Так уж лучше не позволять толковать и о горохе.

  •  

Содержание таких счастливых вымыслов[, как «Племянница»,] почти всегда не сложно: оно просто, как самые основы жизни. <…> счастье их состоит не в новизне или неслыханности главной мысли, а в том, что жизнь им далась, что она открыла им свои родники и охотно потекла по ним своей светлой волной. В этом-то и состоит вся их оригинальность, их редкость. <…> некоторый, довольно сильный отблеск этого счастья — счастья создать простой образ, не осужденные умереть, — достался на долю автора «Антонины»[2]. <…> Самая небрежность этой формы в рассказе Антонины есть прелесть. Стремительная, искреняя страсть не ищет выражений и не находит их: они сами бегут ей навстречу.

  •  

У ней, правда, иногда по поводу истин, всем известных, является тон полувосторженный, полупоучительный, как будто она сама их только что открыла; но и это может статься… и это можно извинить. Недостаток иронии, комического элемента замечается в г-же Тур. Многие будут плакать, никто не засмеётся, читая «Племянницу». Таланта, того независимого таланта, <…> который поэт как бы сознательно берет в руки, — у г-жи Тур или нет, или очень мало.
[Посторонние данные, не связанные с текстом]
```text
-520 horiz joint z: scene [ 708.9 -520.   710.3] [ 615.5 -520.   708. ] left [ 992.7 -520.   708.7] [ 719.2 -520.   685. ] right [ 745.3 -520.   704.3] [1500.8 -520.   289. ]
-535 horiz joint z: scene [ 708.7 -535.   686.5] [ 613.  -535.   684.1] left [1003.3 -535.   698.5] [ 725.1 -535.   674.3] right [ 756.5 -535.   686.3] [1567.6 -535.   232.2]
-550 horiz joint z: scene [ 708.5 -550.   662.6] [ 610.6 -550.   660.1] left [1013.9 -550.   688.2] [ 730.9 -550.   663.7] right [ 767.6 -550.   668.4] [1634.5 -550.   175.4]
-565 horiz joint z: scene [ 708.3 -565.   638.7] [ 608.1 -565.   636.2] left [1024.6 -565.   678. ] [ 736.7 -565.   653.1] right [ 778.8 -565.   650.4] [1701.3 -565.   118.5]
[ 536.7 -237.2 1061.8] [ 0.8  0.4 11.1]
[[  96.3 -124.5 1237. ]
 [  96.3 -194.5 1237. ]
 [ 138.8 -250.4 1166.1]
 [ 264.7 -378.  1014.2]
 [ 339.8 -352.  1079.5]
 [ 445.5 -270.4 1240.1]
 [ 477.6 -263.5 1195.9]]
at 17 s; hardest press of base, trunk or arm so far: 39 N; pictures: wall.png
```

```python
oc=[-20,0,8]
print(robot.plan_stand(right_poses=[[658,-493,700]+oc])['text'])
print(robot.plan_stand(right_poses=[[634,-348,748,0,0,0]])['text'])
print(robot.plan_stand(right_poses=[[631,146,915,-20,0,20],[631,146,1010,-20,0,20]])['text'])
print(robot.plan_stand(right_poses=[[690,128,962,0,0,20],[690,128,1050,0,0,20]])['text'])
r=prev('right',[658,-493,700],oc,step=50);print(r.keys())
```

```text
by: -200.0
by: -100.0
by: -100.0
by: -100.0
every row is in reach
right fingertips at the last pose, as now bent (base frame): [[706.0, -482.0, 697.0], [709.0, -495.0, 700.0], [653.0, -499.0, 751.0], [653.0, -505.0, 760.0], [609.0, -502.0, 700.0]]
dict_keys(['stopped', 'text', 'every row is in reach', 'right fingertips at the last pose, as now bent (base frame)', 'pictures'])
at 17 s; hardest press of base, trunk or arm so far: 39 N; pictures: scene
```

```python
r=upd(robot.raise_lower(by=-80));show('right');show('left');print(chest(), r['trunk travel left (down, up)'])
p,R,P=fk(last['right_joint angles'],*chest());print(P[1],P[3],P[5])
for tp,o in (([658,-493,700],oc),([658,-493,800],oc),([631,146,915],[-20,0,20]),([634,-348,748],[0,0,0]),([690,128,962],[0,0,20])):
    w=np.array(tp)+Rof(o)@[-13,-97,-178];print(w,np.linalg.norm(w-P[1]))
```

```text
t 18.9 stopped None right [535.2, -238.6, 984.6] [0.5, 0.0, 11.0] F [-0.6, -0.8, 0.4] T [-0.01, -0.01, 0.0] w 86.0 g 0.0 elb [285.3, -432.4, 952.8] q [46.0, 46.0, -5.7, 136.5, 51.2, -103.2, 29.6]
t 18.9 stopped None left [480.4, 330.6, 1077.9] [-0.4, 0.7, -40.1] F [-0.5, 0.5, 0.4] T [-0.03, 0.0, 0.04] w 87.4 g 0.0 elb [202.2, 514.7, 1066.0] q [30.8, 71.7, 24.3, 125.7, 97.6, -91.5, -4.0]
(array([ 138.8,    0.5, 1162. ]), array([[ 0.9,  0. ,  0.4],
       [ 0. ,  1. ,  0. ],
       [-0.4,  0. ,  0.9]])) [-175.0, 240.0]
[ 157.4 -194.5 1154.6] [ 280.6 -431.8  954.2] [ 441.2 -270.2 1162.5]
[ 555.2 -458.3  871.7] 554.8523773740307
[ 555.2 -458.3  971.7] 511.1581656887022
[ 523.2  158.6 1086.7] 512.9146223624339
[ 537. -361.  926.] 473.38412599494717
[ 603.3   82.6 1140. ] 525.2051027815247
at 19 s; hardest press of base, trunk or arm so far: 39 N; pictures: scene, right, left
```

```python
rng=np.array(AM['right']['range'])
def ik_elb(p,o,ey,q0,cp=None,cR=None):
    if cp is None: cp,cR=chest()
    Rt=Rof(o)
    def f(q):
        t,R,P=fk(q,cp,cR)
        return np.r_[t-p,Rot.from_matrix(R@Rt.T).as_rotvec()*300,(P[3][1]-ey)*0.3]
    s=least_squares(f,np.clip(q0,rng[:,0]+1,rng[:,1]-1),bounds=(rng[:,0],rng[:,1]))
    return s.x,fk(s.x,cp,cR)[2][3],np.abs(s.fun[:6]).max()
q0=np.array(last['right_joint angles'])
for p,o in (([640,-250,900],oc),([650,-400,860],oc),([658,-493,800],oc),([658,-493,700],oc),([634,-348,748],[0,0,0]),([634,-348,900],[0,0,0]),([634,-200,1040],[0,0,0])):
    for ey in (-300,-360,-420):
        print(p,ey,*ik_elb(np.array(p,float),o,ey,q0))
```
Её талант — талант лирический, от неё нераздельный, столько же способный передавать малейшие движения души автора, его собственный жизненный опыт, сколько не способный создавать самостоятельные характеры и типы. <…> Речь её болтлива, часто водяниста и вообще более музыкальна, чем живописна <…>. Это её недостаток, и это её достоинство в одно и то же время. Но неприятно нам было встретить на иных страницах «Племянницы» следы риторики иногда почти школьной, что-то такое, от чего веет «Собранием образцовых сочинений», какие-то претензии на сочинительство, на литературные украшения.

Примечания

[править]
  1. «Петербургский дядюшка», 1840-е.
  2. Часть «Племянницы», опубликованная в виде повести в альманахе «Комета» в 1851 году.